FIG. 1 is a circuit diagram showing a configuration of a GTO thyristor drive circuit according to an embodiment of the present invention.

FIG. 2 is a time chart of each part showing the operation of the GTO thyristor drive circuit of FIG.

FIG. 3 is a circuit diagram showing a configuration of an already proposed example of a GTO thyristor drive circuit.

FIG. 4 is a time chart showing a pattern of high gate driving.
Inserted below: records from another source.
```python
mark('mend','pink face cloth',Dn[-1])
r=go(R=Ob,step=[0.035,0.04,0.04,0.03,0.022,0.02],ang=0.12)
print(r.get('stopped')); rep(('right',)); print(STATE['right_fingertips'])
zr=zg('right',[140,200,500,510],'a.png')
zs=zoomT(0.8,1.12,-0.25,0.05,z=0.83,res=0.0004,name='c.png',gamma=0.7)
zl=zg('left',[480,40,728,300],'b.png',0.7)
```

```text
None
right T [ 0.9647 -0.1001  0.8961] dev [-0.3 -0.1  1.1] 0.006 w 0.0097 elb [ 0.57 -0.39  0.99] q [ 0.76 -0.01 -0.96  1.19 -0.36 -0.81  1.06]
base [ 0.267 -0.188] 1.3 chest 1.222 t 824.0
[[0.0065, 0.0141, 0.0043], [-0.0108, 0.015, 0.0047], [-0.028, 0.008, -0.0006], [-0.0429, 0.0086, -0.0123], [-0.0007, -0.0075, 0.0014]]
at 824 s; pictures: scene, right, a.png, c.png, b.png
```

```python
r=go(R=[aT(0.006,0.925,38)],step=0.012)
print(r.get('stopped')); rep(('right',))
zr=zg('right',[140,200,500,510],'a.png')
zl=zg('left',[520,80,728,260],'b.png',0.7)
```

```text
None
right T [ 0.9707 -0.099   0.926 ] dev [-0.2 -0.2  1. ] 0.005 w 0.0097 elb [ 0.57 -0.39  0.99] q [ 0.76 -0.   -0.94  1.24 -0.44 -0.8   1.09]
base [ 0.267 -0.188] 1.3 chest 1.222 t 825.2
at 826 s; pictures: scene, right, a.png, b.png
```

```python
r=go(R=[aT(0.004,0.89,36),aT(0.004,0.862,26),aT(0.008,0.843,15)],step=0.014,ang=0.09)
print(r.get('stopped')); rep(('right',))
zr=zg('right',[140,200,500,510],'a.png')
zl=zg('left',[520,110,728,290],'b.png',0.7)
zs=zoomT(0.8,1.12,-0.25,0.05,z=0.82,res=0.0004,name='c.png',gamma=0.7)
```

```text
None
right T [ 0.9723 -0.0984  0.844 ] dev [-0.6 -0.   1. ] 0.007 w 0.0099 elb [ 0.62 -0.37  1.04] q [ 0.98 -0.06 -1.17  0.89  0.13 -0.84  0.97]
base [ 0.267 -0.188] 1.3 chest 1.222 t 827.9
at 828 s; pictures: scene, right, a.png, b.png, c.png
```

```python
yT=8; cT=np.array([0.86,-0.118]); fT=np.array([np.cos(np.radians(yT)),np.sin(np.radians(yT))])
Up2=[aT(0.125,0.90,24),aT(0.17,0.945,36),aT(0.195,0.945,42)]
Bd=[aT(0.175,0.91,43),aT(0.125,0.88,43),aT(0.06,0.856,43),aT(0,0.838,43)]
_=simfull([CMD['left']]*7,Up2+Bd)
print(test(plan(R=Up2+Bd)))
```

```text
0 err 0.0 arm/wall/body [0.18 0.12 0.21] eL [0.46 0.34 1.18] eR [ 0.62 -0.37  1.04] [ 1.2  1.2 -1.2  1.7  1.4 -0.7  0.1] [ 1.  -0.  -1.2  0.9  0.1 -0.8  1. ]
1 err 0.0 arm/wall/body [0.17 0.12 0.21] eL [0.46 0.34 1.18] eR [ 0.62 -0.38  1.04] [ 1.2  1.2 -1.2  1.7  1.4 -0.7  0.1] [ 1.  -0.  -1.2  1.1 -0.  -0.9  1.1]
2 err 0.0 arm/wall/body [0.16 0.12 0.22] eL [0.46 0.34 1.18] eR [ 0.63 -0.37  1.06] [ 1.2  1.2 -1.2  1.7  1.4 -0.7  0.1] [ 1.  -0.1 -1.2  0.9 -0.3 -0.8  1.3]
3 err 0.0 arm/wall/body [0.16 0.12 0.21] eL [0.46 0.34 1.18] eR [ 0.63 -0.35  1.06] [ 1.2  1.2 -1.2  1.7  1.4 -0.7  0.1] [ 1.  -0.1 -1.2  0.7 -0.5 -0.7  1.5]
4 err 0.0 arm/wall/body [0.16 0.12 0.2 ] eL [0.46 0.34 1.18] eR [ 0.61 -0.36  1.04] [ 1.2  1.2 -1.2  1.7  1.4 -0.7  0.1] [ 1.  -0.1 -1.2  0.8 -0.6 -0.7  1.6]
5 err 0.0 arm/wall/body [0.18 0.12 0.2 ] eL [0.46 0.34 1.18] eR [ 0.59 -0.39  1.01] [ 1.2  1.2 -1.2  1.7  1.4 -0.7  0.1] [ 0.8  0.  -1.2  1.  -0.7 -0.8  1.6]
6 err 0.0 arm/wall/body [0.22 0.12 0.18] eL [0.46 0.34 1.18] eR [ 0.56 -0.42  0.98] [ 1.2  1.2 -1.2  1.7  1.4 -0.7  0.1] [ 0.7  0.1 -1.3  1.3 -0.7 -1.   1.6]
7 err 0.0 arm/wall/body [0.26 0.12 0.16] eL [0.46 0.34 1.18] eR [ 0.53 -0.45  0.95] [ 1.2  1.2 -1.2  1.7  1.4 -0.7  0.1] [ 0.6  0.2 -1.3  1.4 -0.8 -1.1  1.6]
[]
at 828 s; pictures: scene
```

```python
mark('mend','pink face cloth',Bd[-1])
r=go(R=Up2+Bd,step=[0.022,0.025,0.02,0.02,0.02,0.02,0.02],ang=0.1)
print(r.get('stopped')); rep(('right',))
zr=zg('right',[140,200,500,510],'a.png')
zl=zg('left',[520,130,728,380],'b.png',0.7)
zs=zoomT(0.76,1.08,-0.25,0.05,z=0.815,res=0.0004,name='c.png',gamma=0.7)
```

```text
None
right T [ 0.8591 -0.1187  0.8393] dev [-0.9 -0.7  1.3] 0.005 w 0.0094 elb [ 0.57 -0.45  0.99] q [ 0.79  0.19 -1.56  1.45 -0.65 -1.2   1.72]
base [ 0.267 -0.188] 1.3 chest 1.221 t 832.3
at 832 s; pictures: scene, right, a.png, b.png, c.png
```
5 is a time chart of each part showing the operation of the GTO thyristor drive circuit of FIG.

[Explanation of symbols]

 1 GTO thyristor drive circuit 2 On-gate current generation circuit 3 Off-gate current generation circuit 4, 5 DC power supply 6 One-shot circuit 7 Latch circuit 8, 9 Resistor 10, 11 Switch element 12 High gate current generation circuit 13 Steady gate current generation circuit 14 GTO thyristor 15 ON signal 16 OFF signal 17 Snubber circuit

Claims (1)

[Claims] 1. A GTO thyristor drive circuit for driving a gate turn-off thyristor (hereinafter abbreviated as GTO thyristor) which supplies intermittent DC current, comprising a steady gate current generation circuit for supplying a steady gate current to the GTO thyristor, and the GTO. An on-gate current generating circuit composed of a high gate current generating circuit for supplying a high gate current to a thyristor, and a one-shot circuit for operating the high gate current generating circuit for a fixed time each time an ON signal synchronized with the rising of the intermittent DC current is generated. A latch circuit for operating the steady gate current generation circuit in response to the generation of the on signal and stopping the operation of the steady gate current generation circuit in response to the generation of an off signal independent of the on signal; An off-gate current is passed through the GTO thyristor in response to a signal being generated. GTO thyristor drive circuit that includes a off-gate current generating circuit.